Cash sweep

Page written by AI. Reviewed internally on April 9, 2024.

Definition

Cash sweep refers to the process by which excess funds in a bank account are automatically transferred into another account or investment that offers higher interest rates or better returns.

What is a cash sweep?

A cash sweep helps individuals or organisations optimise the use of their cash by ensuring that passive funds are not left sitting in low-interest accounts.

There are several common types of cash sweep arrangements:

  1. Money market sweep accounts: Funds from a checking account are moved into a money market account, known for its higher interest rates compared to regular checking or savings accounts.
  2. Repurchase agreements (Repo sweep): This involves transferring extra funds into short-term investments. Repos are short-term loans backed by securities, offering a secure and liquid option for storing cash.
  3. Investment sweep accounts: Some brokerages provide cash sweep options. This enables investors to earn returns on their unused cash while retaining liquidity for trading or investment opportunities.
  4. Loan sweep accounts: Extra funds in a checking account are used to repay outstanding loan balances. This reduces interest costs while still allowing access to cash when required.
  5. Automatic transfers to external accounts: Some banks provide cash sweep services, automatically moving extra funds to external accounts at other financial institutions, like high-yield savings or investment accounts.

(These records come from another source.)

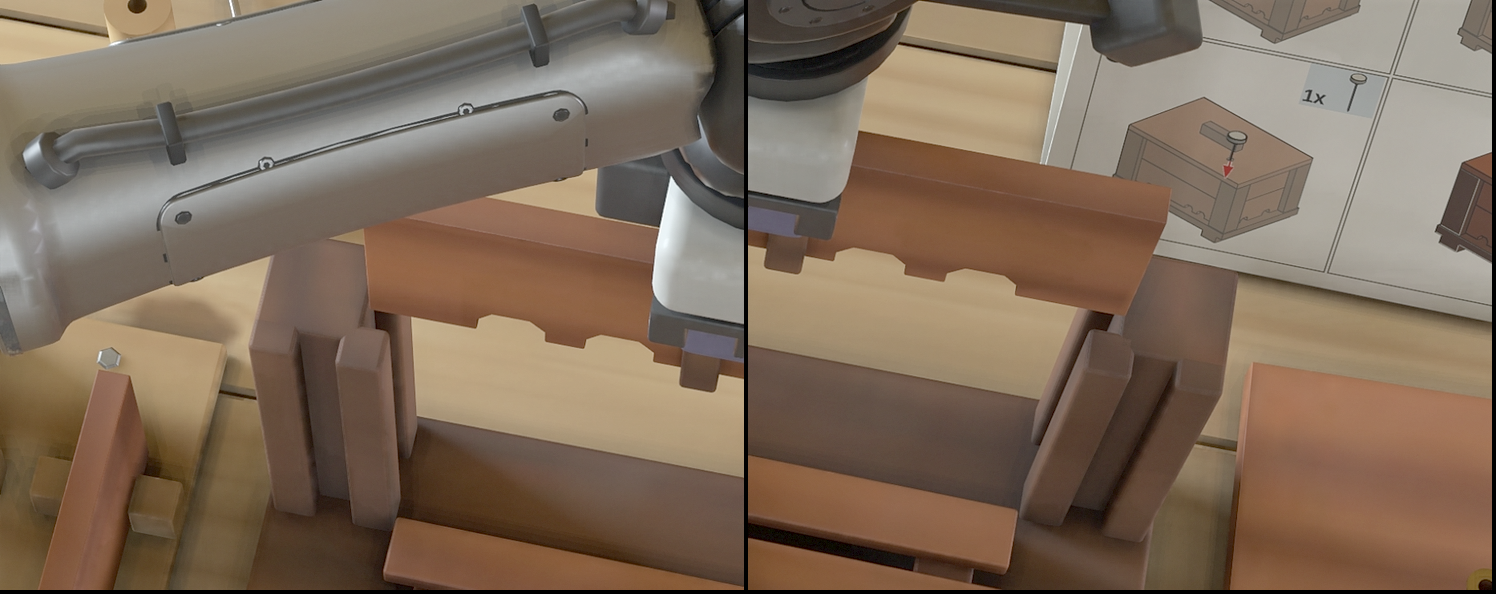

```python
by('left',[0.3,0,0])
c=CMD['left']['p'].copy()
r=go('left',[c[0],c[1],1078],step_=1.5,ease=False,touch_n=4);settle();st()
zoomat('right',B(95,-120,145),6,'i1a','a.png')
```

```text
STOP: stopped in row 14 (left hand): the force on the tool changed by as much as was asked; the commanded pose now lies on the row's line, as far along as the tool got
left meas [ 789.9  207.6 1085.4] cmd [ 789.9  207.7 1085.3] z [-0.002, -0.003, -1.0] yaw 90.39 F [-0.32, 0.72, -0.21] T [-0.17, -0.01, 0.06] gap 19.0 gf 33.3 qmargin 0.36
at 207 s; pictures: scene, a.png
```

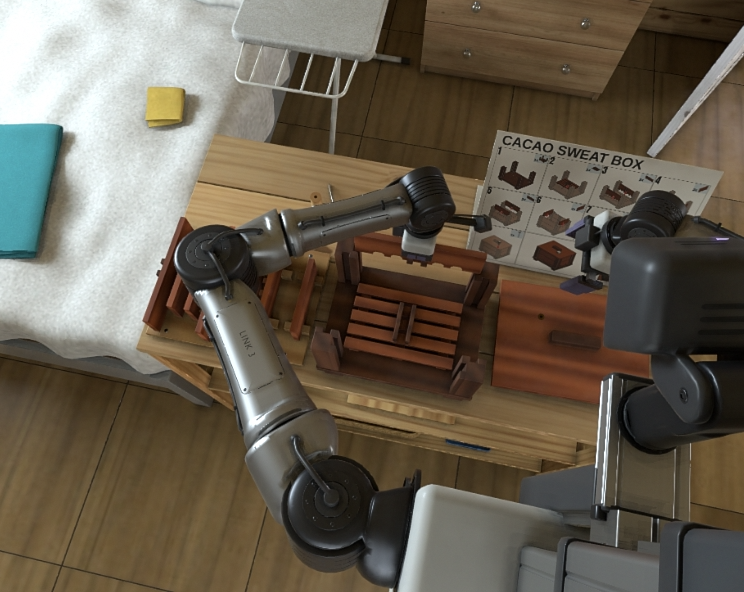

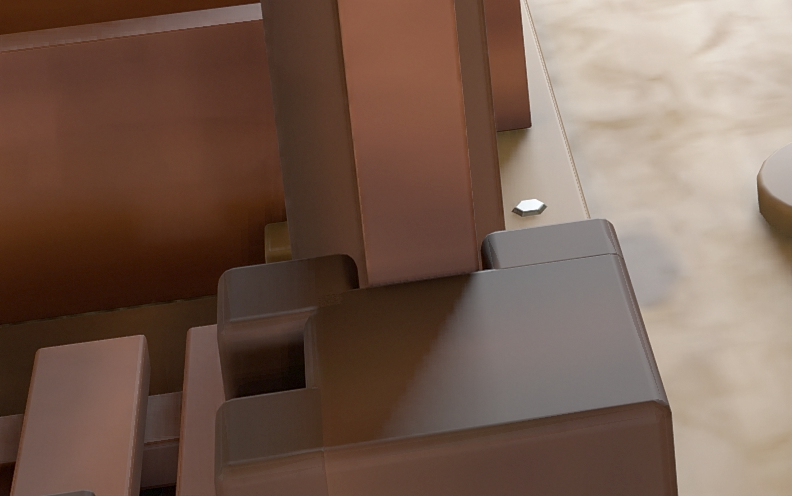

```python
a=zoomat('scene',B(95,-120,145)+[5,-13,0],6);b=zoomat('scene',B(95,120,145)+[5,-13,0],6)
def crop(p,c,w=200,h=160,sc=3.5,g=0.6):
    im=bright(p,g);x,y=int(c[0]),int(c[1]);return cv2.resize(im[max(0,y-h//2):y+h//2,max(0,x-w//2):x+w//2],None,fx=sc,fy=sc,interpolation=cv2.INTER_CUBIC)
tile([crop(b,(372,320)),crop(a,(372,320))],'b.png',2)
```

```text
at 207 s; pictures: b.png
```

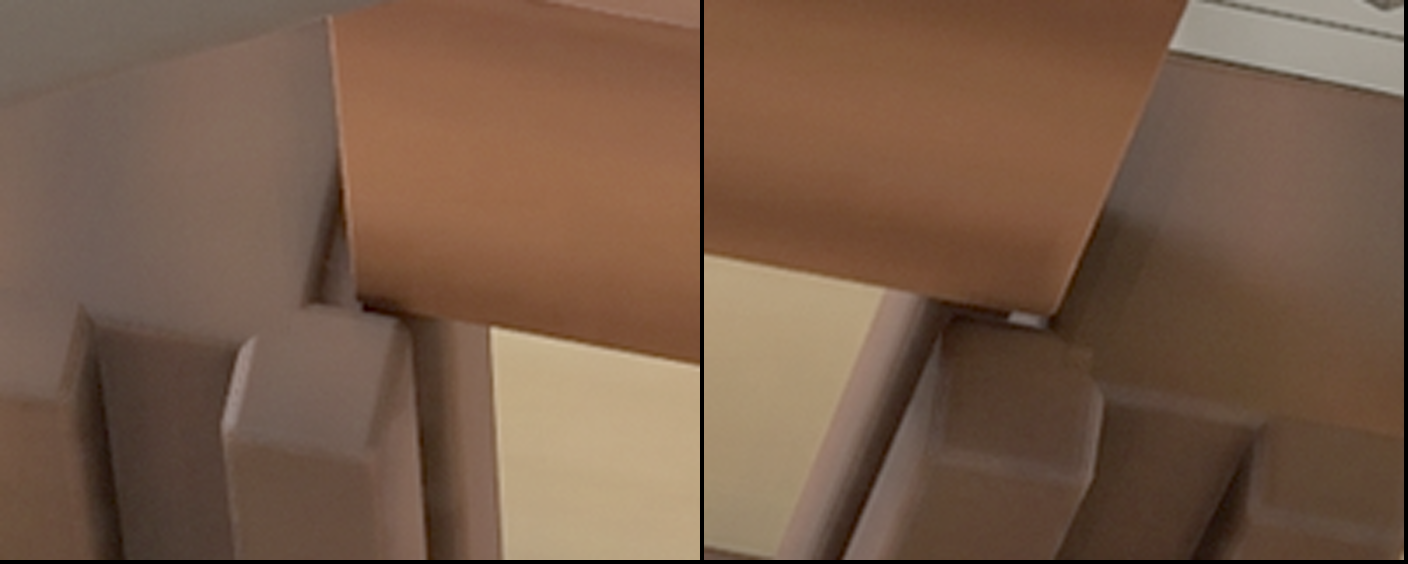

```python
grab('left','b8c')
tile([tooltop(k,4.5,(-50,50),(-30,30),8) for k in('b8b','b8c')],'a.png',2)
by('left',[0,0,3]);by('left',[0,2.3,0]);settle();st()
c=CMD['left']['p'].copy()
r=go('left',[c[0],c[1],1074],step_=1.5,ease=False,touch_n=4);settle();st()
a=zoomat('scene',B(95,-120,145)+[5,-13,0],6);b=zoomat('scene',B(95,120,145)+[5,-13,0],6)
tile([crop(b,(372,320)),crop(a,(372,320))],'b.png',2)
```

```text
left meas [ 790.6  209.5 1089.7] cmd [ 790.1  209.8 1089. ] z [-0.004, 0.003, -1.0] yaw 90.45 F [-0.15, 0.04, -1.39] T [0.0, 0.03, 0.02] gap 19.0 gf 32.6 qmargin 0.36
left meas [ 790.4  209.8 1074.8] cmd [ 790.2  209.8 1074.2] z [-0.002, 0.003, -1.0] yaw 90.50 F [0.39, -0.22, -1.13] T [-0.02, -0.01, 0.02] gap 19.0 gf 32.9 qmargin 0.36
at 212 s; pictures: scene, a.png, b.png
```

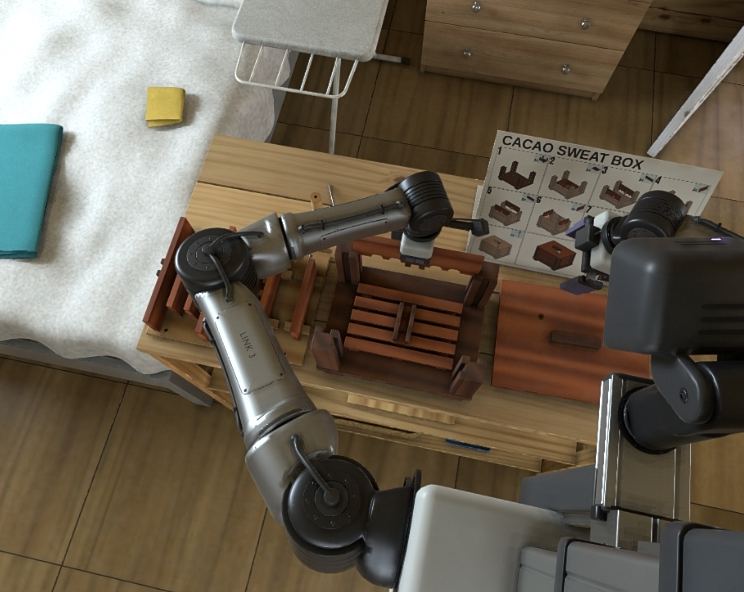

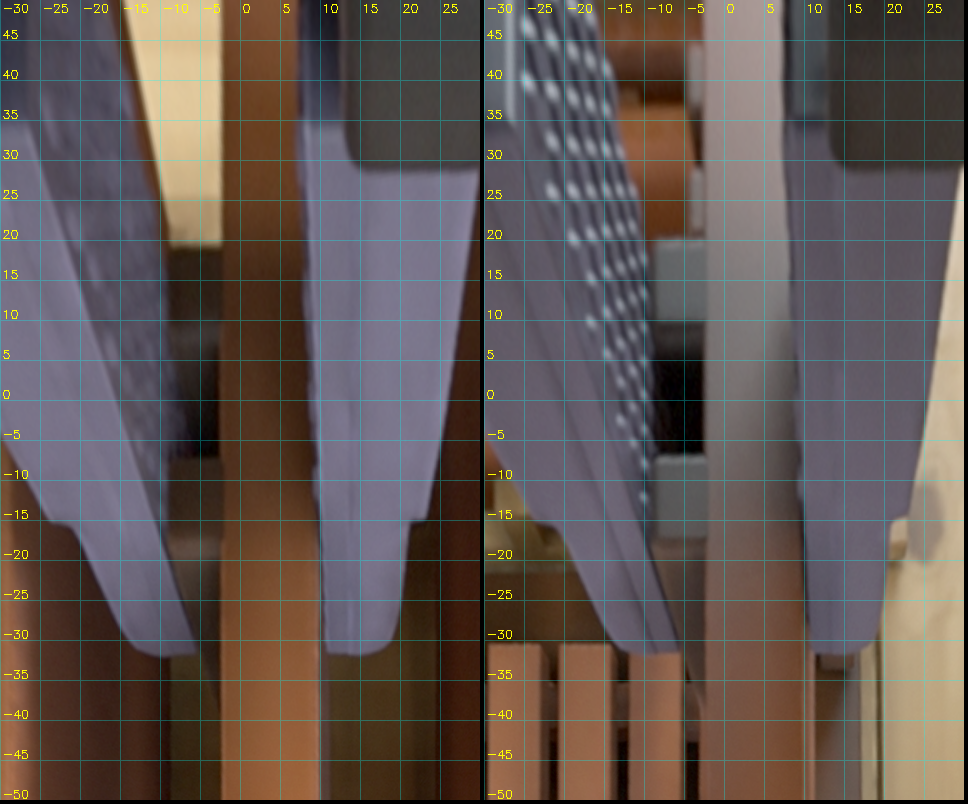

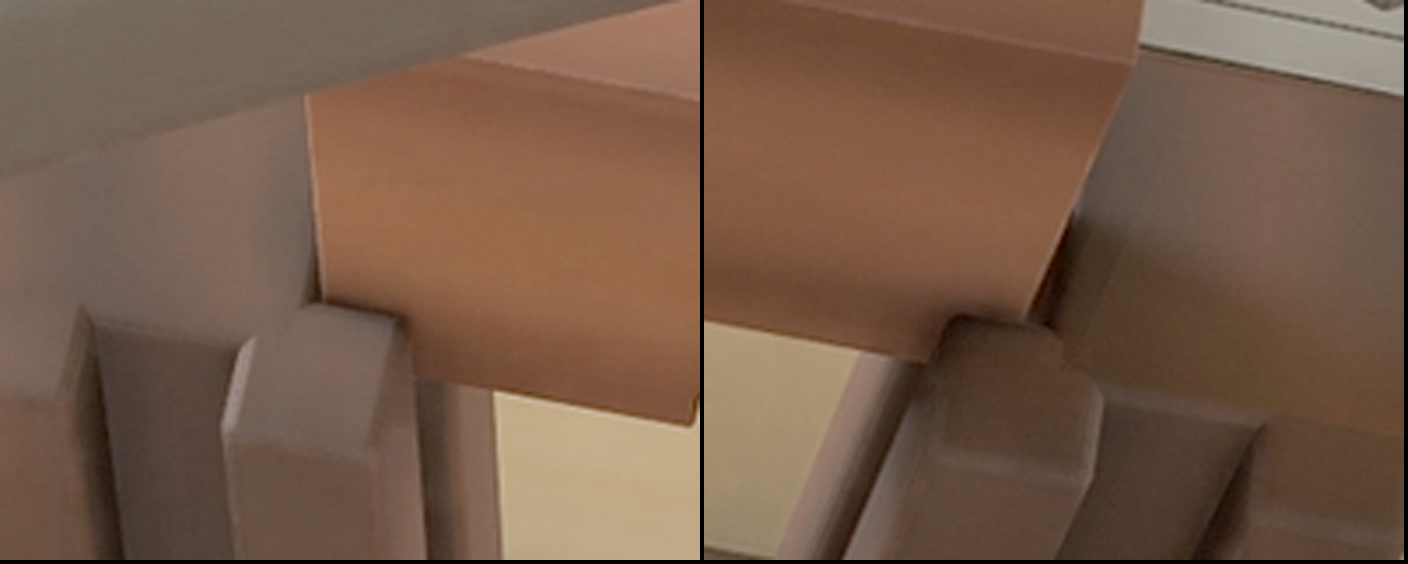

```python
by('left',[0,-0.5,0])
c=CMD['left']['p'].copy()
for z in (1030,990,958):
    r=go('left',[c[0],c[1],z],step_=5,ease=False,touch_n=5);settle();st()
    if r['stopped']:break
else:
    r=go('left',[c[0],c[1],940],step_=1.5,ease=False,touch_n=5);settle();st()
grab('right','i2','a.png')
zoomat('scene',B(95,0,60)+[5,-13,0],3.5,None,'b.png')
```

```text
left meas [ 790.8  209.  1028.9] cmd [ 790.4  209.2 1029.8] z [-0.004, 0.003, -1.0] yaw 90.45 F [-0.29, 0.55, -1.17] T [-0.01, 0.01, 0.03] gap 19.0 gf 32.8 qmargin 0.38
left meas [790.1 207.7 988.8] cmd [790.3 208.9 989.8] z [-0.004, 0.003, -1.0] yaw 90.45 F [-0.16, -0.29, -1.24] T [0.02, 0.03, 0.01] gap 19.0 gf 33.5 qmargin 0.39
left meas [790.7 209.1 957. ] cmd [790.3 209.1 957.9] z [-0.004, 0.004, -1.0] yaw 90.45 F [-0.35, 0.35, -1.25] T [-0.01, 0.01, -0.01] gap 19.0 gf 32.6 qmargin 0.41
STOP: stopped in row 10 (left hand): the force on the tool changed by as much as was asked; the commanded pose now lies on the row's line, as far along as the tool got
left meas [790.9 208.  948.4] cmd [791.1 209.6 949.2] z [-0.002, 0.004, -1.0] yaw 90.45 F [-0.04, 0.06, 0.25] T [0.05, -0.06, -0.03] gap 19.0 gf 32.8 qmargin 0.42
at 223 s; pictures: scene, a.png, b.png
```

By automatically moving cash into higher-yielding accounts or investments, individuals and organisations can maximise their returns on cash balances. Furthermore, cash sweep arrangements can help manage risk by diversifying investments or reducing exposure to counterparty risk.

Example of a cash sweep

Suppose a corporation maintains £100,000 in its operating account, where it earns minimal interest. By establishing a cash sweep agreement, the bank automatically transfers any funds exceeding a predefined threshold, say £50,000, into a high-yield investment. Instead of earning minimal interest in the operating account, the excess £50,000 generates higher returns in the investment, enhancing the company’s overall cash management strategy while retaining £50,000 as a buffer for daily operational expenses.